5th November 1997, Cairo, Egypt. 20:15 hrs

Dearest Claymore:

Chéri, I write to you now, in the event that I never see you again.

I have decided to disappear. And how better to disappear than in plain sight? I have become one of the thousands of faceless, ignored, homeless wretches who wander Cairo’s slums and alleys, who pick over the piles of rubbish that choke every empty plot of ground and work the corniche and the other thoroughfares, holding out withered underfed hands to passing motorists, hoping for a few worthless coins. I have never felt so completely invisible, so alone. We are the actively ignored. People literally will us away.

I have found a corner in an empty lot where several other unfortunates have fashioned shelters from old sheets of asbestos roofing, cardboard and discarded plastic tarpaulin. We are all clustered up against the brick wall of a low-rent apartment building in old Giza. My shelter is strangely cosy already, and my neighbours are surprisingly, well, human – friendly and good-humoured and, despite all their various afflictions, as helpful as they can be. What had I expected? A snarling community of animals, devoid of compassion or feeling?

Today, my immediate neighbour, a woman in her mid-thirties with two children under the age of ten, seeing that I was struggling with the roof of my shelter, took the time to help me. I thanked her, and after, we spoke. She spends her days with the Zabbaleen, the garbage pickers of Cairo, scraping out a living for her family. Her name is Samira. She is a widow, like me. And like me, she has known better times.
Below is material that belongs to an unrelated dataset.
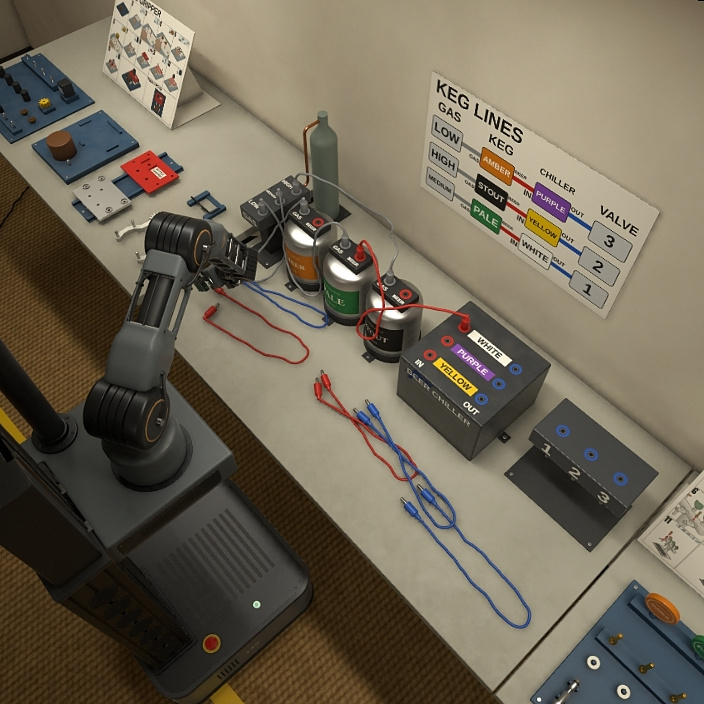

The canal nearby serves as both latrine and water supply, and the smell is something I cannot describe. I try to stay away. I have three big bottles of good drinking water here in my shelter, and some tinned and packaged food. For a bed, I have three layers of cardboard and an old blanket. It is comfortable enough.
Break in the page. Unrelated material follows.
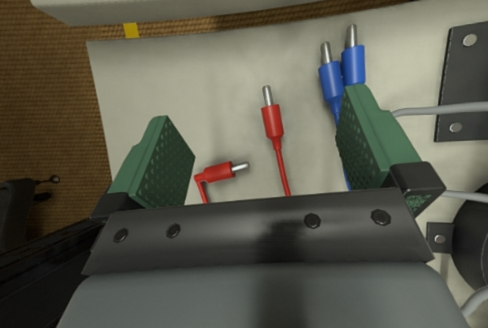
There was another bombing here yesterday, Claymore. This time in Alexandria. I read about it in a newspaper that someone discarded on the street. El Assad, The Lion, claimed responsibility on behalf of Al-Gama’a al-Islamiyya, the same group who perpetrated the attack in Taba a few days ago. Again, the target was a tourist resort. They blew a hotel reception area to pieces, injuring five workers. Again, no tourists were harmed – they appear to have planned it for very early morning.

The Lion released a statement, condemning the wealthy families who control the nation’s businesses and the government, plunder the country’s wealth, and maintain the majority in a constant state of poverty and illness. How can people do such things, Claymore, however just they believe their cause to be? These terrorists are not Muslims. For them, Islam is nothing but a convenient camouflage. They are political extremists, nothing more. These cowards debase themselves and our religion. I burned the newspaper in my evening fire.

Claymore, as I lie here and write this, the flame of my candle flickering on its wick, I think of that first time we were together, in Yemen. It seems so very long ago now, almost a dream, even though it is only three and a half years. Oh, chéri, I cannot describe the conflict that explodes inside me whenever I think of you. And while I know that you will never see this, it helps me to write it, to think that perhaps one day I will understand what is happening to me. I am alone, childless now after two attempts to bring a life into the world. Guilt crushes me, from the inside out. Now that Hamid is gone, I know that I did not love him. I think, now, that I loved the idea of him, a good Muslim husband who nevertheless aspired to the secular and modern, who would let me be my own person, have a career. Please do not misunderstand me, Claymore. I do not mean to imply that you would have sought, if we had married, to domineer me in any way, quite the opposite. Sometimes, back then, when I would contemplate what it might be like if we were to be married – and I did, often – I imagined that as a husband you might actually be too malleable for me, too easily manipulated. I need somebody strong. My father was strong.

Thinking back, I am not sure what it was that kept making me push you away every time you got close. In part, I think, it was that I simply could not imagine a life – the kind of life I wanted, stable and gentle and happy – with you. Your violence frightens me, Claymore, that volatile, unpredictable core that seems to burn so close to your surface. I have seen what you can do, the brutality you are capable of. I know it frightens you too. And yet, how gentle you can be! There are times I have felt as if I could crush you in one hand, like the most fragile of shells. And when, in Istanbul, you told me that you were incapable of love, something inside me let go. I did not believe that it was true, and still do not, as I told you on the phone a few days ago. But the very fact that you believed it made me understand that you were not ready – might never be ready – for me, or for anyone.

Oh, chéri, I hope that going back to South Africa to testify has helped to exorcise some of the terror you carry within yourself. What I do know now, very truly and clearly, is that you are the only man I have ever truly loved. And if God sees fit to bless me with one more day with you, that is what I will tell you.

And if not, if Allah makes it my destiny to wander this earth alone until he chooses to take me to his Grace, I will thank him for the time we have spent together, and for the gift of knowing, if only for a few days, the grace of being truly loved.alt

Goodnight, my tortured soul, wherever you are.